Following on from my post yesterday …
John Keating of Com Dev noted that any plan for success must involve being number one or two in your particular market niche. We’ve all seen business plans that say the market is $10B and we’re going to ensure we get at least 5% of that market. A sure recipe for failure! If you’re bit player in a market, eventually you will annoy your much larger rivals, and they’ll squeeze you out. They’ll have far more sales over which to amortize their overhead, and much deeper pockets to withstand any temporary price squeeze.
It’s simple economics.
This meshes nicely with Blue Ocean Strategies, which I’ve blogged on before. The Blue Ocean theory calls upon companies to adjust their resource allocation as a method of differentiation.

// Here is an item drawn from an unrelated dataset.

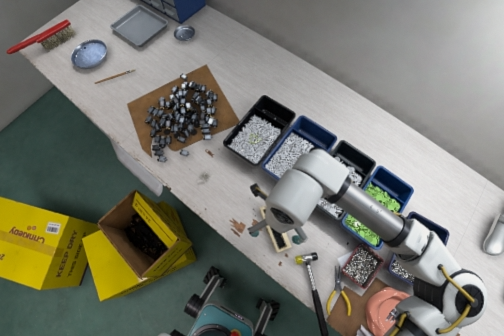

Many companies increase spending in a particular area – delivery time guarantees perhaps – but do not generate corresponding savings elsewhere. Thus, they drive up their cost structure.
The Blue Ocean approach emphasizes the need to reduce expenses in areas that do not differentiate you from others in your overall industry. Indeed, you may be dedicating resources to aspects of your product or service that matter very little to your customers.
In our business, a prime example is customer service versus selling services and products. If we dedicate more resources to service, we will increase sales via retention, referrals, more frequent customer interactions, etc. If we dedicate more resources to selling, customer service will lag, and we’ll likely have to dedicate even MORE resources to selling. The point is, you have to find the right balance.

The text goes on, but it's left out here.